Professor McGonagall's irritated voice cracked like a whip through the Transfiguration class on Thursday, and Harry and Ron both jumped and looked up.  It was the end of the lesson.  We had finished our work.  The guineafowls we had been changing into guinea pigs had been shut away in a large cage on Professor McGonagall's desk.  We had copied down our homework from the blackboard, and the bell was due to ring at any moment.  Harry and Ron, who had been having a sword fight with a couple of Fred and George's fake wands at the back of the class, looked up, Ron holding a tin parrot and Harry, a rubber haddock.

McGonagall: Now that Potter and Weasley have been kind enough to act their age...

I snorted as she shot an angry look at the pair of them as the head of Harry's haddock drooped and fell silently to the floor.  Ron's parrot's beak had severed it moments before.

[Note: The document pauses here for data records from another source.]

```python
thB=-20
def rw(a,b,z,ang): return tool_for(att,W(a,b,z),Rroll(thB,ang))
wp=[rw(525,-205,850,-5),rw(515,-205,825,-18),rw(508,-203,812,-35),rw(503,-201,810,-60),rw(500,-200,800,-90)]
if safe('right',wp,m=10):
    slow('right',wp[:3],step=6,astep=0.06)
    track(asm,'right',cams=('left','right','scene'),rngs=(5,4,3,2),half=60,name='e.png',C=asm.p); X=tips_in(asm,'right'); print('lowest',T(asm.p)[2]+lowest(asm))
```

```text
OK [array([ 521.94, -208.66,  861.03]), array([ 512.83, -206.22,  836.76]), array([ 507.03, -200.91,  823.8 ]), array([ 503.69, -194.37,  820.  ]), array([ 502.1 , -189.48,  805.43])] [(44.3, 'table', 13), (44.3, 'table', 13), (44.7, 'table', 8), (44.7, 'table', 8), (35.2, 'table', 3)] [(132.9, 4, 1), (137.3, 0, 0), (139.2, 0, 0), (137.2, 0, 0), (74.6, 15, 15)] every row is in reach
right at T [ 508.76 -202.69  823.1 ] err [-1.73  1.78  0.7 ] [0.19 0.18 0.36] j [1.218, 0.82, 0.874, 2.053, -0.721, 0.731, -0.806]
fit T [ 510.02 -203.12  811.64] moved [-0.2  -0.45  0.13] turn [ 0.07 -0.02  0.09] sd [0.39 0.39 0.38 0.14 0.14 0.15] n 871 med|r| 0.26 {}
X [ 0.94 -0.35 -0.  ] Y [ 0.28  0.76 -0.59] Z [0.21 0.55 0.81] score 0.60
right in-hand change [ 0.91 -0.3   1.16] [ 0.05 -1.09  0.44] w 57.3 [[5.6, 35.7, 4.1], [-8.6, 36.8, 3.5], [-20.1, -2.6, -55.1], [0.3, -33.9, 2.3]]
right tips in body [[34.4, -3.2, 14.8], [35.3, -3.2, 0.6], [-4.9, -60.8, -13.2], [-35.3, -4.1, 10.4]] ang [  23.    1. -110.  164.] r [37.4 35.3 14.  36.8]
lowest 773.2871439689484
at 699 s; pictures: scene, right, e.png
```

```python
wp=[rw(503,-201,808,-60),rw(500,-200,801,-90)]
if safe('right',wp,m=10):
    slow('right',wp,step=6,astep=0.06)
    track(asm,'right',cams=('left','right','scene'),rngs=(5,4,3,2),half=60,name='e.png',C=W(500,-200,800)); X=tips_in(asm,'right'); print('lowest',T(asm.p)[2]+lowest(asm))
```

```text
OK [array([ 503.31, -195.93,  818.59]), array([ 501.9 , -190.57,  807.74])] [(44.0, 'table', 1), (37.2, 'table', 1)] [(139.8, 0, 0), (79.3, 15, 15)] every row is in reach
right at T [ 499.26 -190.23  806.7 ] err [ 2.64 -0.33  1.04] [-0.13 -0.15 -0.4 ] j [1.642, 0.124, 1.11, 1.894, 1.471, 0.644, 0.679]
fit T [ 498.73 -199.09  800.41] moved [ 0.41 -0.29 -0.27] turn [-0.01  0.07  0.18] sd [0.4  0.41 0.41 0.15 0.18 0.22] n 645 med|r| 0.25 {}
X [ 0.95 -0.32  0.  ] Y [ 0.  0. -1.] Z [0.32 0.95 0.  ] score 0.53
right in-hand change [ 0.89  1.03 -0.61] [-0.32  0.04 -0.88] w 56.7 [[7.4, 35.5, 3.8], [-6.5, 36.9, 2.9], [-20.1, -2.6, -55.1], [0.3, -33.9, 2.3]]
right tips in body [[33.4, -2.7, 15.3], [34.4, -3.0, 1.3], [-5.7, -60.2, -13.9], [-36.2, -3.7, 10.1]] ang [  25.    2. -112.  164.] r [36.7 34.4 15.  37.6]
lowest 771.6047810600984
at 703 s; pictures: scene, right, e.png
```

McGonagall: I have something to say to you all.  The Yule Ball is approaching.  A traditional part of the Triwizard Tournament and an opportunity for us to socialize with our foreign guests.  Now, the ball will be open only to fourth years and above, although you may invite a younger student if you wish.

Ava and I grinned at each other.  Lavender Brown let out a shrill giggle.  Parvati Patil nudged her hard in the ribs, her face working furiously as she too fought not to giggle.  They both looked around at Harry.  Professor McGonagall ignored them.

McGonagall: Dress robes will be worn, and the ball will start at eight o'clock on Christmas Day, finishing at midnight in the Great Hall.  Now then... the Yule Ball is of course a chance for us all to... er, let our hair down.

Lavender giggled harder than ever, with her hand pressed hard against her mouth to stifle the sound.  I could see what was funny this time.  My godmother, with her hair in a tight bun, looked as though she had never let her hair down in any sense.

McGonagall: But that does NOT mean that we will be relaxing the standards of behavior we expect from Hogwarts students.  I will be most seriously displeased if a Gryffindor student embarrasses the school in any way.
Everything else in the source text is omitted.